Frères et sœurs, face à l’épidémie et face au terrorisme, nous sommes pleins d’exigences envers le politique et nous avons raison ; face à la maladie sous toutes ses formes, nous sommes pleins d’attentes envers la médecine et nous avons raison ; face à la pénurie, à la peur de manquer, aux besoins variés qui nous habitent, nous sommes pleins de désirs envers l’économie et nous avons raison. Mais, là-bas, en Galilée, et ici, en cette cathédrale comme dans toutes les églises du monde, les plus belles et les plus humbles, une même parole nous est dite : rien de tout cela ne peut suffire.
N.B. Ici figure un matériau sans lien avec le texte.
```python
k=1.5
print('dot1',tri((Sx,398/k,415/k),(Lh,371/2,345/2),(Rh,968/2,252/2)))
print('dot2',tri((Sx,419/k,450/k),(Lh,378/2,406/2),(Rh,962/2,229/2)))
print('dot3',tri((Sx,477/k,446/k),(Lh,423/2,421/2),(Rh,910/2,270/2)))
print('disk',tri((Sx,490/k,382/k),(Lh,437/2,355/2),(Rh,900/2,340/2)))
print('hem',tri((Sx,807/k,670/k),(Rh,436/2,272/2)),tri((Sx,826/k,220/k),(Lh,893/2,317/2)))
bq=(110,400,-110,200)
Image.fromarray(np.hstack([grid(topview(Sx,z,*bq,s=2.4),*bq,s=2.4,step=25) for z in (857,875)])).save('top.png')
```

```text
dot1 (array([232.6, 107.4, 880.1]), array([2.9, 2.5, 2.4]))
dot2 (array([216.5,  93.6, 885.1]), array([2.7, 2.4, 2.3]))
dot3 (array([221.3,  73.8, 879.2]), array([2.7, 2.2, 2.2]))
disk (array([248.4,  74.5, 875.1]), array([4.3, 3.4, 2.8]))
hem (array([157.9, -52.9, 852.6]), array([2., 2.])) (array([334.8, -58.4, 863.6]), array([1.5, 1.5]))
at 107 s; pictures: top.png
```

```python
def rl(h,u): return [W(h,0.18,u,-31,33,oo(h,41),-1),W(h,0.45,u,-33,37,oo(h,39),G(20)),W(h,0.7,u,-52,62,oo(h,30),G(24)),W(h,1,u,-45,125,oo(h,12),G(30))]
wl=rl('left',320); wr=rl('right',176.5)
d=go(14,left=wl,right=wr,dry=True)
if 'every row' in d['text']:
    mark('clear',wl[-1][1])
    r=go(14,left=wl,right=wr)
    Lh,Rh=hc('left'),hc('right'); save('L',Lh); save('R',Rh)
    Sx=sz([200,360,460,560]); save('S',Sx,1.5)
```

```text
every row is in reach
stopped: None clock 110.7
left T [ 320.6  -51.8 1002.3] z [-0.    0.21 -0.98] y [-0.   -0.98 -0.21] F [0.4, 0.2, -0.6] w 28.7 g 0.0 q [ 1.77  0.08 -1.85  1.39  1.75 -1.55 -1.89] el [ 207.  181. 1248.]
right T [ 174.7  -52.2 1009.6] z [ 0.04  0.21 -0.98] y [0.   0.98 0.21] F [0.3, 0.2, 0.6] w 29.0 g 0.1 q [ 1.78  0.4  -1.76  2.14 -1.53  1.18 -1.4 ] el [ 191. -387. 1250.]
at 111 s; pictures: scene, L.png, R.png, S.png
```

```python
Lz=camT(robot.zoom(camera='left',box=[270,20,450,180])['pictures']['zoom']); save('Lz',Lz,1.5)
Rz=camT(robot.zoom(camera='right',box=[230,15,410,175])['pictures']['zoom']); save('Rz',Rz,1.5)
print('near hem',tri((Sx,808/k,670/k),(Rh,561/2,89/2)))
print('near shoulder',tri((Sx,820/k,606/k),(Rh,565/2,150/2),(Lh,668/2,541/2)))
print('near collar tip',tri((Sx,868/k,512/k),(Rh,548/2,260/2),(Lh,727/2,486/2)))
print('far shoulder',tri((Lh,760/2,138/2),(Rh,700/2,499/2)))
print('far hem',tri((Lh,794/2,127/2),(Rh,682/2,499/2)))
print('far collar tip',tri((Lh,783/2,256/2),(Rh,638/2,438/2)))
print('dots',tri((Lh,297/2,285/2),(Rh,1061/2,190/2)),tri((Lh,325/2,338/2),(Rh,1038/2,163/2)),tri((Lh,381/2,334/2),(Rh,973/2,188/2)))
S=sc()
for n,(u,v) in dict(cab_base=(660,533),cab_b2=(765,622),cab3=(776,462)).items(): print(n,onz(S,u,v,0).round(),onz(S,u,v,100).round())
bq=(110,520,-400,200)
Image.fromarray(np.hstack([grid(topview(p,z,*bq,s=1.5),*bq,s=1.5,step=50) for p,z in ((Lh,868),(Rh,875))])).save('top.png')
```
Car toutes les violences et toutes les peurs et toutes les concupiscences du monde passent par nos cœurs à chacune et à chacun et y trouve un écho à tout le moins, tandis que celui qui a parlé là-bas sur la montagne et encore du haut de sa croix et toujours depuis son exaltation à la droite du Père, « quiconque met en lui une telle espérance se rend pur comme lui-même est pur. »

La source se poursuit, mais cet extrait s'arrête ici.